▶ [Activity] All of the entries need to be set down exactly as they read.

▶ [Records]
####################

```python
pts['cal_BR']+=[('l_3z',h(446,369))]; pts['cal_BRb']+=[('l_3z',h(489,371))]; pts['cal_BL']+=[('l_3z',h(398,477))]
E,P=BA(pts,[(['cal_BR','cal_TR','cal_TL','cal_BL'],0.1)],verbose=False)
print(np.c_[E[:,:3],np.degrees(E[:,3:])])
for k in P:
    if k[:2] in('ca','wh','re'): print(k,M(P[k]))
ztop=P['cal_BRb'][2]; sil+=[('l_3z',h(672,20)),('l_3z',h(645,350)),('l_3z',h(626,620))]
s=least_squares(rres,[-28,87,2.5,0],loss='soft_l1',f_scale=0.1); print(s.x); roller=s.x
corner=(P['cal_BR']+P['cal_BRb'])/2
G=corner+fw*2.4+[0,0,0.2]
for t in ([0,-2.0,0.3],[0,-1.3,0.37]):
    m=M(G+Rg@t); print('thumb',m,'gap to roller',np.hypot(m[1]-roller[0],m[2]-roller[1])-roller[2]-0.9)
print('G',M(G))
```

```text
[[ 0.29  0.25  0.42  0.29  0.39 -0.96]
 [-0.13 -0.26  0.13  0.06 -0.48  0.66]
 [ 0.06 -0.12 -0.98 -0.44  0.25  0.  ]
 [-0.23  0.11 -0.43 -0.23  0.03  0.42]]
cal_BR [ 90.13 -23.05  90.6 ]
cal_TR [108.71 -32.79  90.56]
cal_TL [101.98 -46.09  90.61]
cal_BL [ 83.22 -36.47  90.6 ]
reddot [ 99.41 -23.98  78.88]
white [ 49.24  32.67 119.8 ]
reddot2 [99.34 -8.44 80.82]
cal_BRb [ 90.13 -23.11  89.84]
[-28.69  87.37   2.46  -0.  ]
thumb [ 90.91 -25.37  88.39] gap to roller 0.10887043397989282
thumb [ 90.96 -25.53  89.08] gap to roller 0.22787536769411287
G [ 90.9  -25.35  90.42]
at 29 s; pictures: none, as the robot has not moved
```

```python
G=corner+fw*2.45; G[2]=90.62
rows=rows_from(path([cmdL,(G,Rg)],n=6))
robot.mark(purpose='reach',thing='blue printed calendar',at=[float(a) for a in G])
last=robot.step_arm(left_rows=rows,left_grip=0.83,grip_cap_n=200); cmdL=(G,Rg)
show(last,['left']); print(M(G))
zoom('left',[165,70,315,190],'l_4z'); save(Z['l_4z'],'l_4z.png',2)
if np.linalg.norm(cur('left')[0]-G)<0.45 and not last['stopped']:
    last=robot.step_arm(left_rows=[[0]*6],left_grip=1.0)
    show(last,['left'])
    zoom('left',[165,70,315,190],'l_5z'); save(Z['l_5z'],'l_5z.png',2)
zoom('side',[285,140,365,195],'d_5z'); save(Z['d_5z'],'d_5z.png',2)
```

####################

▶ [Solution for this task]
```python
pts['cal_BR']+=[('l_3z',h(446,369))]; pts['cal_BRb']+=[('l_3z',h(489,371))]; pts['cal_BL']+=[('l_3z',h(398,477))]
E,P=BA(pts,[(['cal_BR','cal_TR','cal_TL','cal_BL'],0.1)],verbose=False)
print(np.c_[E[:,:3],np.degrees(E[:,3:])])
for k in P:
    if k[:2] in('ca','wh','re'): print(k,M(P[k]))
ztop=P['cal_BRb'][2]; sil+=[('l_3z',h(672,20)),('l_3z',h(645,350)),('l_3z',h(626,620))]
s=least_squares(rres,[-28,87,2.5,0],loss='soft_l1',f_scale=0.1); print(s.x); roller=s.x
corner=(P['cal_BR']+P['cal_BRb'])/2
G=corner+fw*2.4+[0,0,0.2]
for t in ([0,-2.0,0.3],[0,-1.3,0.37]):
    m=M(G+Rg@t); print('thumb',m,'gap to roller',np.hypot(m[1]-roller[0],m[2]-roller[1])-roller[2]-0.9)
print('G',M(G))
```

```text
[[ 0.29  0.25  0.42  0.29  0.39 -0.96]
 [-0.13 -0.26  0.13  0.06 -0.48  0.66]
 [ 0.06 -0.12 -0.98 -0.44  0.25  0.  ]
 [-0.23  0.11 -0.43 -0.23  0.03  0.42]]
cal_BR [ 90.13 -23.05  90.6 ]
cal_TR [108.71 -32.79  90.56]
cal_TL [101.98 -46.09  90.61]
cal_BL [ 83.22 -36.47  90.6 ]
reddot [ 99.41 -23.98  78.88]
white [ 49.24  32.67 119.8 ]
reddot2 [99.34 -8.44 80.82]
cal_BRb [ 90.13 -23.11  89.84]
[-28.69  87.37   2.46  -0.  ]
thumb [ 90.91 -25.37  88.39] gap to roller 0.10887043397989282
thumb [ 90.96 -25.53  89.08] gap to roller 0.22787536769411287
G [ 90.9  -25.35  90.42]
at 29 s; pictures: none, as the robot has not moved
```

```python
G=corner+fw*2.45; G[2]=90.62
rows=rows_from(path([cmdL,(G,Rg)],n=6))
robot.mark(purpose='reach',thing='blue printed calendar',at=[float(a) for a in G])
last=robot.step_arm(left_rows=rows,left_grip=0.83,grip_cap_n=200); cmdL=(G,Rg)
show(last,['left']); print(M(G))
zoom('left',[165,70,315,190],'l_4z'); save(Z['l_4z'],'l_4z.png',2)
if np.linalg.norm(cur('left')[0]-G)<0.45 and not last['stopped']:
    last=robot.step_arm(left_rows=[[0]*6],left_grip=1.0)
    show(last,['left'])
    zoom('left',[165,70,315,190],'l_5z'); save(Z['l_5z'],'l_5z.png',2)
zoom('side',[285,140,365,195],'d_5z'); save(Z['d_5z'],'d_5z.png',2)
```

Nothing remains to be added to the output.